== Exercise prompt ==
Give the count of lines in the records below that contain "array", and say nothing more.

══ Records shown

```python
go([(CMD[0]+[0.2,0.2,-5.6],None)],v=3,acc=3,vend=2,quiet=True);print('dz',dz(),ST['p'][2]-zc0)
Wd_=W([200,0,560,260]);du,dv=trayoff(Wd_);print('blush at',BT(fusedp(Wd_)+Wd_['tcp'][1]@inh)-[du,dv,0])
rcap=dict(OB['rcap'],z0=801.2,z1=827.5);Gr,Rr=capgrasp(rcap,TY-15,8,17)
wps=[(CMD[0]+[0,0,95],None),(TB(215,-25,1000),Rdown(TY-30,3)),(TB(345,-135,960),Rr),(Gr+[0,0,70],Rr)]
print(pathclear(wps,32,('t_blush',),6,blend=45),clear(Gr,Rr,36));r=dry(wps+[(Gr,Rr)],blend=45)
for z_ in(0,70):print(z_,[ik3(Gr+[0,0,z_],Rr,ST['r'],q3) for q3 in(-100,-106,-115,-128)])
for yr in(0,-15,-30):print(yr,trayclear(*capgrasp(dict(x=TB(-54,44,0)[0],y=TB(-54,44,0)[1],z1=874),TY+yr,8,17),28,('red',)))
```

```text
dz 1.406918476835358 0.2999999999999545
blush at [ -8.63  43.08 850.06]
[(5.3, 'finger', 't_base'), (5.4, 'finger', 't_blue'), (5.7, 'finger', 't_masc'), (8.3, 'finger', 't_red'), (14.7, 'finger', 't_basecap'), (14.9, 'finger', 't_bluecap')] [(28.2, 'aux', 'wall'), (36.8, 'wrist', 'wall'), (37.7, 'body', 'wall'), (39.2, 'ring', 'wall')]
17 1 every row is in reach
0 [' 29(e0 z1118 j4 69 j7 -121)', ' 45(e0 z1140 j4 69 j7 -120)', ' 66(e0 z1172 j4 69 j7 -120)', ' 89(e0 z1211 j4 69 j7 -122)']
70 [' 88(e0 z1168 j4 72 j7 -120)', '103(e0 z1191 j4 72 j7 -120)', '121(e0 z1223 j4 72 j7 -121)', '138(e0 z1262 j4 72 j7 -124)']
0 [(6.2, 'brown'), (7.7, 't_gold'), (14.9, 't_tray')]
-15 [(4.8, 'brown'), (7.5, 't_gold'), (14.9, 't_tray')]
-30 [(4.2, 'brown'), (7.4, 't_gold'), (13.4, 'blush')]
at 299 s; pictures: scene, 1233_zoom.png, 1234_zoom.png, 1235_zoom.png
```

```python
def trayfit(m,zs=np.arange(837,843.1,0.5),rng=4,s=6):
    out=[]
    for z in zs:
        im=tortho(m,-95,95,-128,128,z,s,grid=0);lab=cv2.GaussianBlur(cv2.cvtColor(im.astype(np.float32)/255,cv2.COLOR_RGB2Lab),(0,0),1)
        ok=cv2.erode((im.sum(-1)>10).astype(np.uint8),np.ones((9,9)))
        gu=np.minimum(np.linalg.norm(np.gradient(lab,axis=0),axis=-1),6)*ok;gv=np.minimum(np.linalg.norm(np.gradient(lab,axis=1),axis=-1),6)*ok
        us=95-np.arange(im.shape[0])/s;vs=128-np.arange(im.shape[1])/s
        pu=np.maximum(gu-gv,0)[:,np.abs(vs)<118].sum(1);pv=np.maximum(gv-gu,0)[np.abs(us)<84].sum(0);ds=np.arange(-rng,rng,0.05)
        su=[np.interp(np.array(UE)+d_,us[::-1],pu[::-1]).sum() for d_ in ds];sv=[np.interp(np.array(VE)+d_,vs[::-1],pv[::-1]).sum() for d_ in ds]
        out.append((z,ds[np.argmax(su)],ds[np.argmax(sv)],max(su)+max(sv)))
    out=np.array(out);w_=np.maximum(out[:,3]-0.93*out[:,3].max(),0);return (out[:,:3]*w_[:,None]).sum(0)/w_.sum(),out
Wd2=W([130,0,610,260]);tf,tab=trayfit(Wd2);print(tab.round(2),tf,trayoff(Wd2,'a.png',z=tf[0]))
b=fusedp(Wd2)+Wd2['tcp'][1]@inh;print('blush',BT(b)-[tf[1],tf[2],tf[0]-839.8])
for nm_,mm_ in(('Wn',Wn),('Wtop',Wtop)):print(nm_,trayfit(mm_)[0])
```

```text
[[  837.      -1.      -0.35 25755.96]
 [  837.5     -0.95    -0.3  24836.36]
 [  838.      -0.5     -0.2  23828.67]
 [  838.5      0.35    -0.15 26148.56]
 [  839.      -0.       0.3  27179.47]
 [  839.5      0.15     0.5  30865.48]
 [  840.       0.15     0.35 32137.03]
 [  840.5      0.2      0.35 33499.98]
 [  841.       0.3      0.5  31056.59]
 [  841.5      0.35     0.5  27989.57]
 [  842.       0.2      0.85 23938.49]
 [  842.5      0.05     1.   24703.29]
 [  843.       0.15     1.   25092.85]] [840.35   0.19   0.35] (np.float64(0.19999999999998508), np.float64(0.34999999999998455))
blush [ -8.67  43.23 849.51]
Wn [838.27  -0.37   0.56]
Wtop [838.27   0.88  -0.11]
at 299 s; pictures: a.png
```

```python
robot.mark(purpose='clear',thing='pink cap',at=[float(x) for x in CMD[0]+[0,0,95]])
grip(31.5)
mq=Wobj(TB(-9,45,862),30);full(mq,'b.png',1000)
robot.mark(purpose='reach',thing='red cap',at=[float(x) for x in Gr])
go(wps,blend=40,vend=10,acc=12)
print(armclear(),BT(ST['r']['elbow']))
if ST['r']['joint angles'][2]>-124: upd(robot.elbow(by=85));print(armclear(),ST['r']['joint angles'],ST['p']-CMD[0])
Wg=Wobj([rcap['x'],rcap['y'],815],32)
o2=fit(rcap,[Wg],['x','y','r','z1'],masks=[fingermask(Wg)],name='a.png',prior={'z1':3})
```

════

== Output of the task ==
2